Trovare una baby sitter madrelingua inglese, così il bambino impara l’inglese già da piccolissimo. Oppure il francese, o qualsiasi altra lingua. Questo il desiderio di molti genitori. Ma che cosa si impara davvero con la baby sitter madrelingua? Fino a che età è utile? Quanto conta la relazione che si crea tra bambino e baby sitter? Ne parliamo con Cristina Bosisio, professoressa di didattica delle lingue moderne presso l’Università Cattolica di Milano.
Indice
Quali vantaggi con la baby sitter madrelingua?
Professoressa Bosisio, alcuni genitori scelgono una baby sitter di madrelingua diversa dall’italiano perché i bambini imparino un’altra lingua fin da piccolissimi. In che modo una baby sitter madrelingua può aiutare un bambino a imparare una seconda lingua? “La baby sitter madrelingua può sicuramente essere di aiuto per familiarizzare il bambino a una seconda lingua, a patto che abbiamo chiari gli obiettivi. Non possiamo aspettarci che un bambino che vive in Italia con genitori italiani diventi bilingue perché passa alcune ore con la baby sitter madrelingua. Lo stesso termine “imparare” non è quello giusto: un bambino non impara l’inglese con la baby sitter – come non lo impara facendo Inglese due ore a settimana al nido o alla scuola materna”.
Quale deve essere allora l’obiettivo per chi sceglie una baby sitter madrelingua? “L’obiettivo è quello di esporre il bambino a lingua diversa e a una cultura diversa, secondo l’approccio della consapevolezza linguistica o language awareness. L’essere esposti a un’altra lingua fa bene sempre, fin da piccolissimi, che sia l’Inglese o il dialetto della nonna”. Vediamo perché.

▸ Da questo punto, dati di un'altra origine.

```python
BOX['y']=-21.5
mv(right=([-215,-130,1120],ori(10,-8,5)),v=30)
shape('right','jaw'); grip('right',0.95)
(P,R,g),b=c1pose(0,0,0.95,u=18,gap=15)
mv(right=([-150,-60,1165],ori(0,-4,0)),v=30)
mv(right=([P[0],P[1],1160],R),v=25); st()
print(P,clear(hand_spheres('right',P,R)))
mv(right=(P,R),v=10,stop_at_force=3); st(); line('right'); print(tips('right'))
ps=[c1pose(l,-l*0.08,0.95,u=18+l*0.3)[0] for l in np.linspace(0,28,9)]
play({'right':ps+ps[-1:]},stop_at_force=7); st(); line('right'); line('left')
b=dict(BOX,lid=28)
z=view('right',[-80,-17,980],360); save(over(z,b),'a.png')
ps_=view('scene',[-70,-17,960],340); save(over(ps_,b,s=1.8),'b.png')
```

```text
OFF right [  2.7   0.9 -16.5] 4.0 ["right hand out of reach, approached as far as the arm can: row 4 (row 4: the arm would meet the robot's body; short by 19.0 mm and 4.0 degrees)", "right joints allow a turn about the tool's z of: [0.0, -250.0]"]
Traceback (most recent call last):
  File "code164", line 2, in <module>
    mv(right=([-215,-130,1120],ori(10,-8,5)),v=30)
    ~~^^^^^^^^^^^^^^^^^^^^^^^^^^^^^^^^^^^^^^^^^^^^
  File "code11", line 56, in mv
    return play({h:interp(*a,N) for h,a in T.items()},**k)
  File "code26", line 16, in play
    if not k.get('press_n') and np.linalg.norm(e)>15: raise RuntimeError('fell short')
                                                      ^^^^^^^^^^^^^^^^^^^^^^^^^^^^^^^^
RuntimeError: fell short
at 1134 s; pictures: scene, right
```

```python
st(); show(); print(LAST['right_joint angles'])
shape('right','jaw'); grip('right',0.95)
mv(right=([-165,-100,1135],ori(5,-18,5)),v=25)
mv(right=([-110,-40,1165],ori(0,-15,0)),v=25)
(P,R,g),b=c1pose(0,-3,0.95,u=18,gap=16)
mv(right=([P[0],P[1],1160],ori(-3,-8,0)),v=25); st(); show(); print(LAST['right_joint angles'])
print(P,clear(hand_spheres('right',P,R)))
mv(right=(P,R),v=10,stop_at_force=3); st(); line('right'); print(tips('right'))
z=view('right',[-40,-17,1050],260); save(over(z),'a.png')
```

Apertura mentale e curiosità
Entrare in contatto, da piccoli, con una lingua altra porta con sé molti vantaggi che non si misurano semplicemente con la capacità del bambino di parlare l’altra lingua dopo un anno o due, ma piuttosto in termini di apertura mentale, di ricchezza lessicale, voglia di imparare e curiosità. “La baby sitter che parla una lingua diversa da quella parlata in casa può aiutare a risvegliare il bambino al linguaggio, ad allenare le orecchie e il cervello. A capire che lo stesso significato può essere associato a più suoni: questa cosa che mamma chiama «mela», per la baby sitter è «apple». A fertilizzare il terreno per ottenere risultati migliori quando poi il bambino, a scuola, studierà le lingue in modo più strutturato.” Può succedere per esempio che il bambino non dica neanche una parola nella lingua della baby sitter ma i suoni o le parole che ascolta sedimentano nel suo cervello e, quando va a scuola, lo aiutano a ragionare e fare collegamenti tra le lingue e le parole.
Buona pronuncia
L’esposizione a un’altra lingua aiuta anche a tenere vivo e aperto lo spettro vocalico, cioè a mantenere viva la capacità di riprodurre un ampio ventaglio di suoni diversi (e quindi a pronunciare bene suoni che appartengono ad altre lignue). “I bambini sono capaci di riprodurre molto bene tutti i suoni perché il loro è un cervello molto plastico. Crescendo, invece, il cervello applica il principio dell’economia e perde la capacità di riprodurre i suoni che non ascolta spesso. Si può recuperare da grandi, ma si fa più fatica. Se però un bambino è esposto a molti suoni diversi da piccolo ed esercita almeno un po’ la capacità di riprodurli, quando da grande studierà un’altra lingua sarà facilitato perché avrà cervello e orecchie più allenati.”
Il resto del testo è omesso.